With the demand for engineering and business graduates remaining high, the 1950s witnessed rapid growth in the Department. By the end of the decade, the number of faculty had increased to seven, with their specialties extending from industrial organization and management to statistics and accounting. The number of undergraduate majors in industrial engineering averaged twenty each year after 1954, while the number of graduate degrees rose from two in 1956 to seven in 1960.

In 1964, the Department was renamed the Department of Operations Research and Industrial Engineering, reflecting the increasing importance of operations research in the Department's academic program.

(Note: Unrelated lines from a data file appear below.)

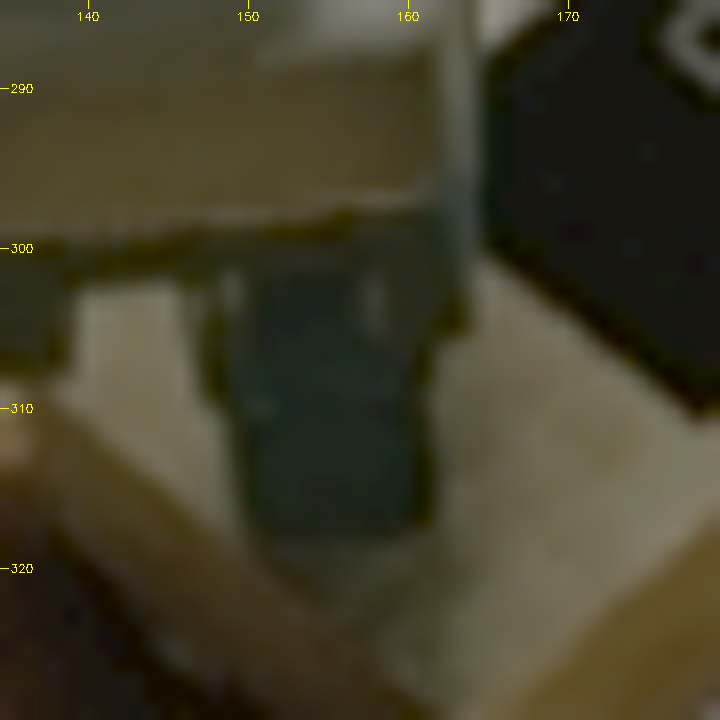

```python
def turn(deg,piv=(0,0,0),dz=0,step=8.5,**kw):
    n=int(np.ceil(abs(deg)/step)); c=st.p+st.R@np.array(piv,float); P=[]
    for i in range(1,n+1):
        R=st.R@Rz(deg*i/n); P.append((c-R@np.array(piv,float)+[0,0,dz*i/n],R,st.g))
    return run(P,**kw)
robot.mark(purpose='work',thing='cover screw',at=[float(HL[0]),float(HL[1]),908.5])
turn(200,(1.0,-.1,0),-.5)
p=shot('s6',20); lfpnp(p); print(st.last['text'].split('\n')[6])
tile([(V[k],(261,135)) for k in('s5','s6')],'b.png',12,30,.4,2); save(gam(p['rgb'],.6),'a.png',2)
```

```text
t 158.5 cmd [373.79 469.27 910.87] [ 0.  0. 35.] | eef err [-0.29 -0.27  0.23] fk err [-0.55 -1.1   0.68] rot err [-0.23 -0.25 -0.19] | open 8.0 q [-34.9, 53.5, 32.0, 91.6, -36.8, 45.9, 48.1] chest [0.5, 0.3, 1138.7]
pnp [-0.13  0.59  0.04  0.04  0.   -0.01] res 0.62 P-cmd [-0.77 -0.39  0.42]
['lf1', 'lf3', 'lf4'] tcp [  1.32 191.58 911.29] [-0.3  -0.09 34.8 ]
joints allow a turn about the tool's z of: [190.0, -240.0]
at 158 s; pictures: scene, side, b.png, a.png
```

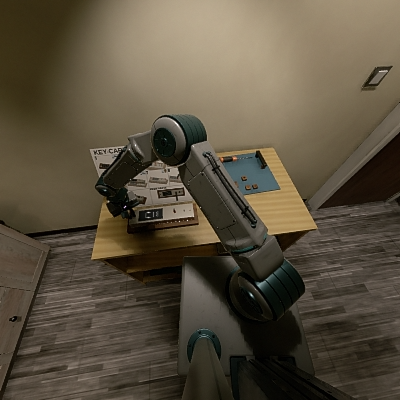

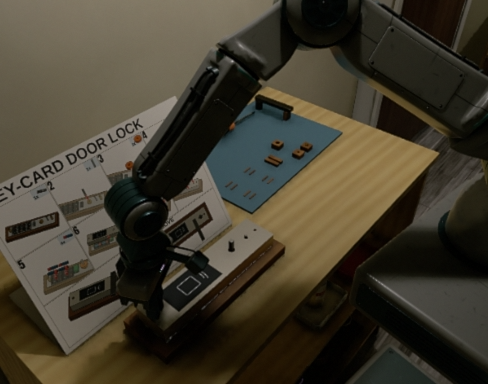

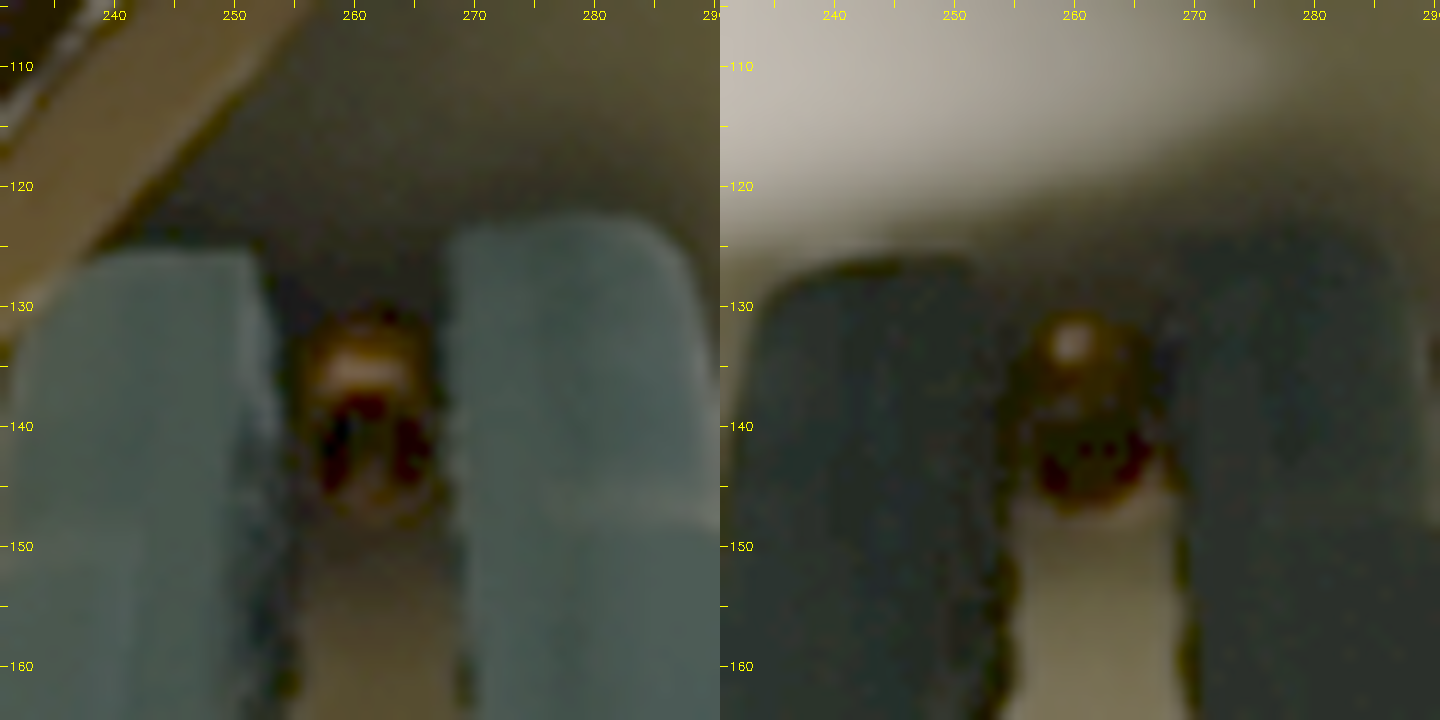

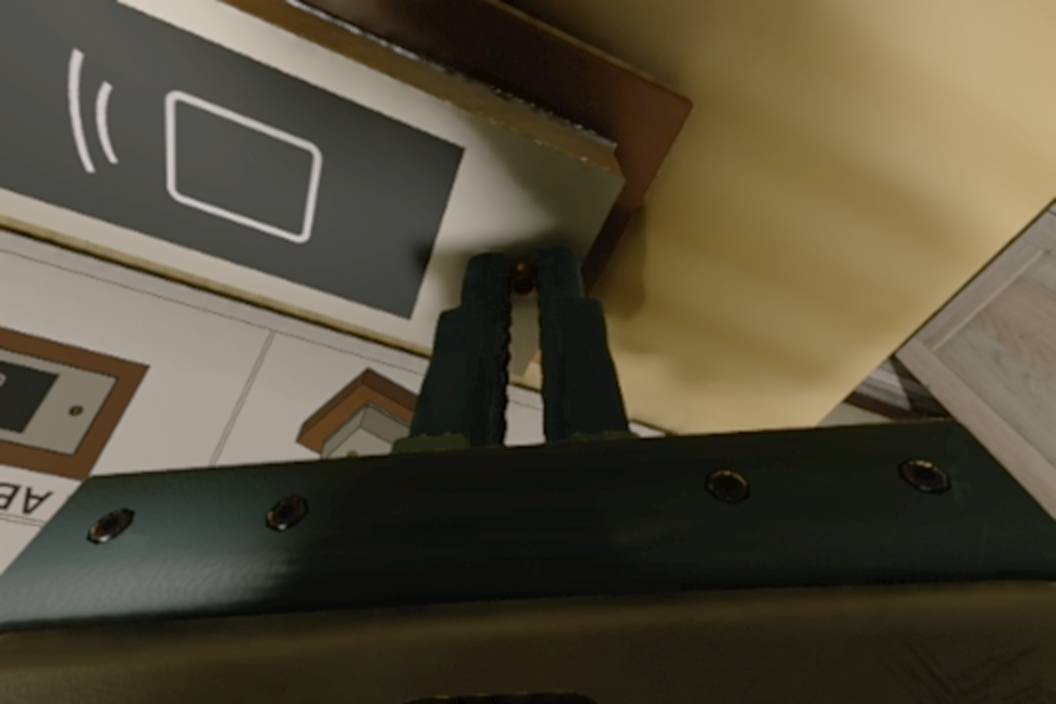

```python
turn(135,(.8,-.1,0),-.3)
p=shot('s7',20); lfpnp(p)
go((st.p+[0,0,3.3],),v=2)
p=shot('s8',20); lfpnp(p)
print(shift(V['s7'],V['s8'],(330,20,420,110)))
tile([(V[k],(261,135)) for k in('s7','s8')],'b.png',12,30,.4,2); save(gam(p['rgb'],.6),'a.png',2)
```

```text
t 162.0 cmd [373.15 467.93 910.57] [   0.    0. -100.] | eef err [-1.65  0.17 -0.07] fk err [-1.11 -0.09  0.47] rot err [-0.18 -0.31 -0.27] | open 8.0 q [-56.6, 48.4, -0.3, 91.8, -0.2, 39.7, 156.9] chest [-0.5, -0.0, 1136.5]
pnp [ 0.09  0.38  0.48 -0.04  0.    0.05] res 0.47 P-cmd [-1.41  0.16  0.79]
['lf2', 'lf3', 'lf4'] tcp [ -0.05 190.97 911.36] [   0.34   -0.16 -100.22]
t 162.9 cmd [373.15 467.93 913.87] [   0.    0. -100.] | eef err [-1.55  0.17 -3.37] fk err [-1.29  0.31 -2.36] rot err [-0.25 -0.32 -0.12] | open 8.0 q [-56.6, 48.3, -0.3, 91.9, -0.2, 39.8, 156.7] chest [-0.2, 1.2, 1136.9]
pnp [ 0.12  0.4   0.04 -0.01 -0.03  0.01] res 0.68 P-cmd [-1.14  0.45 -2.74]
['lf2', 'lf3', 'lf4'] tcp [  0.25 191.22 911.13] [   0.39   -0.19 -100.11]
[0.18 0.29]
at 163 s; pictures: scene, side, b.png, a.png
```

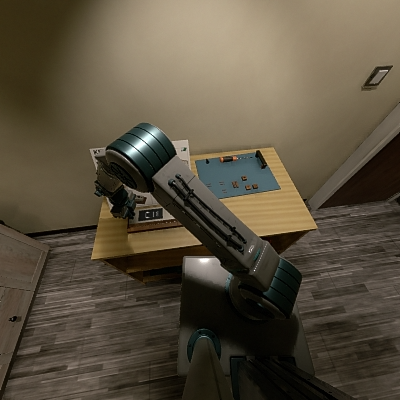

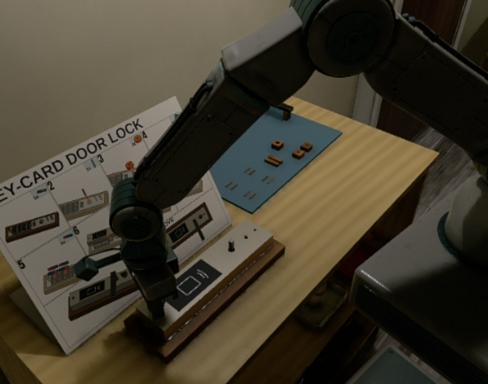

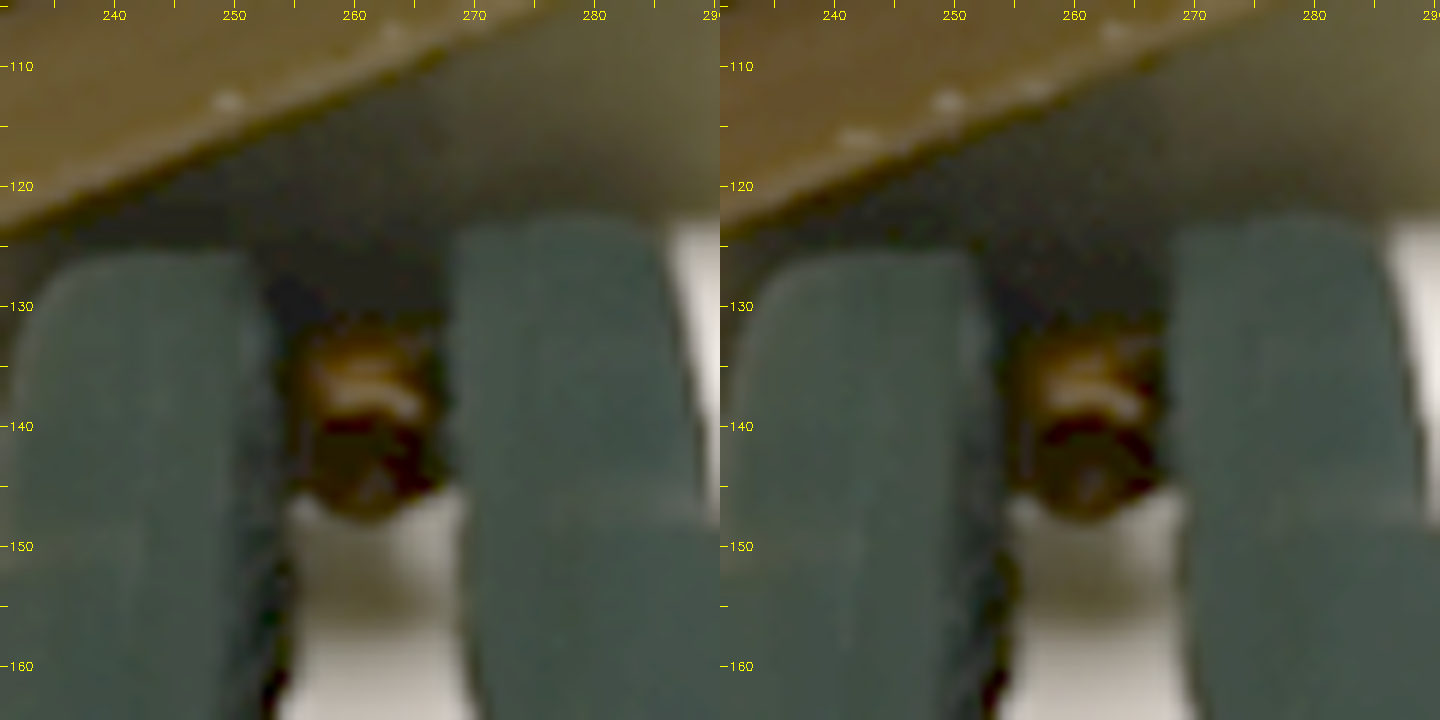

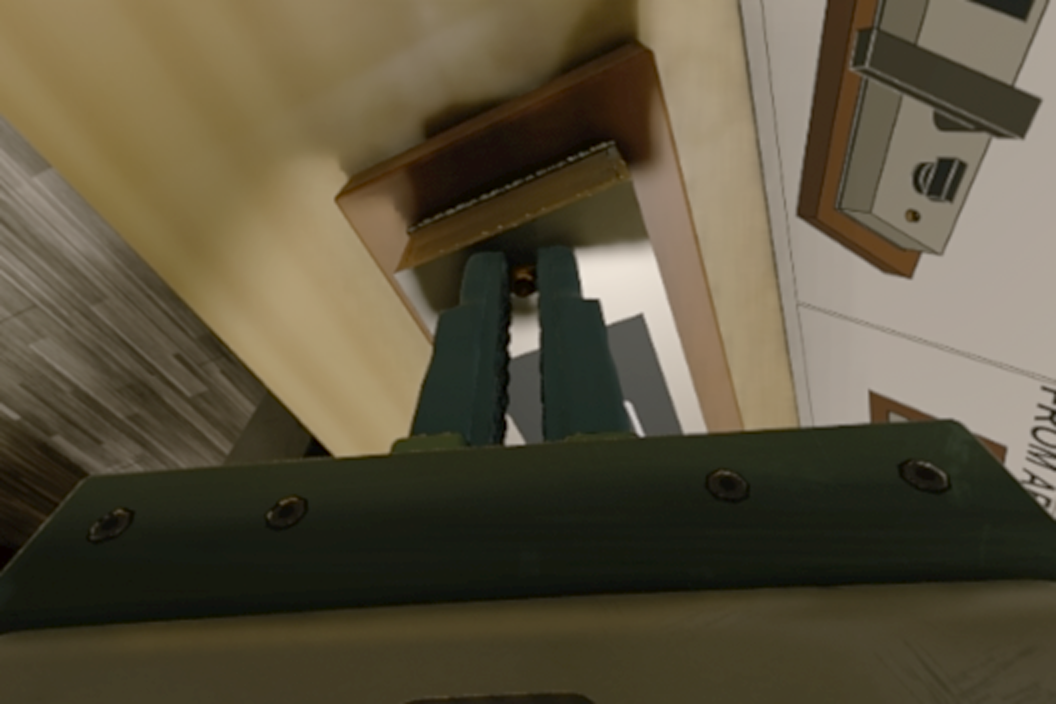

During the 1960s, the department grew steadily under the leadership of Robert H. Roy, who served as Chairman from 1950 until 1972. When the School of Engineering Sciences merged with the Faculty of Philosophy to form the School of Arts and Sciences in 1966, the Department became part of Arts and Sciences.

In the 1970s the Department expanded dramatically, and, with its nineteen faculty members in the late 1970s, became one of the largest departments in the University. Student enrollment, especially at the graduate level, increased substantially; by 1979, there were twenty-four Bachelor of Arts, eight Masters, and two Ph.D. degrees conferred by the Department. Roger A. Horn chaired the Department from 1973 to 1978, during this period of expansion. In 1973 the Department was renamed the Department of Mathematical Sciences and began emphasizing the use of mathematical methods to solve the problems raised by the natural sciences (astronomy, physics and chemistry), as well as the modern sciences (operations research, demography, management science, psychology, information science and computer science).

Maintaining its concentration on modern applied mathematics to the present day, the Department developed five major training and research areas: (1) probability and statistics; (2) operations research and optimization; (3) discrete mathematics; (4) matrix analysis; and (5) computational mathematics. In the 1980s, while the undergraduate program experienced a slight decrease in number of students, the graduate program continued its expansion. In 1985, twenty-three Masters and five Ph.D. degrees were conferred by the Department.

In 2004, the Department changed its name to Applied Mathematics and Statistics, reflecting its commitment to mathematics important in applications. Since Roger Horn left the chairmanship of the Department in 1979, there have been six successors: William H. Huggins, 1979-1980; Robert J. Serfling, 1981-1984 and 1986-1988; Alan F. Karr, 1985; John C. Wierman, 1988-2000; Edward R. Scheinerman, 2000-2004; and Daniel Q. Naiman, 2004-present.”


1The department must have “mathematics” or “mathematical” in its name, but not be a department of mathematics education.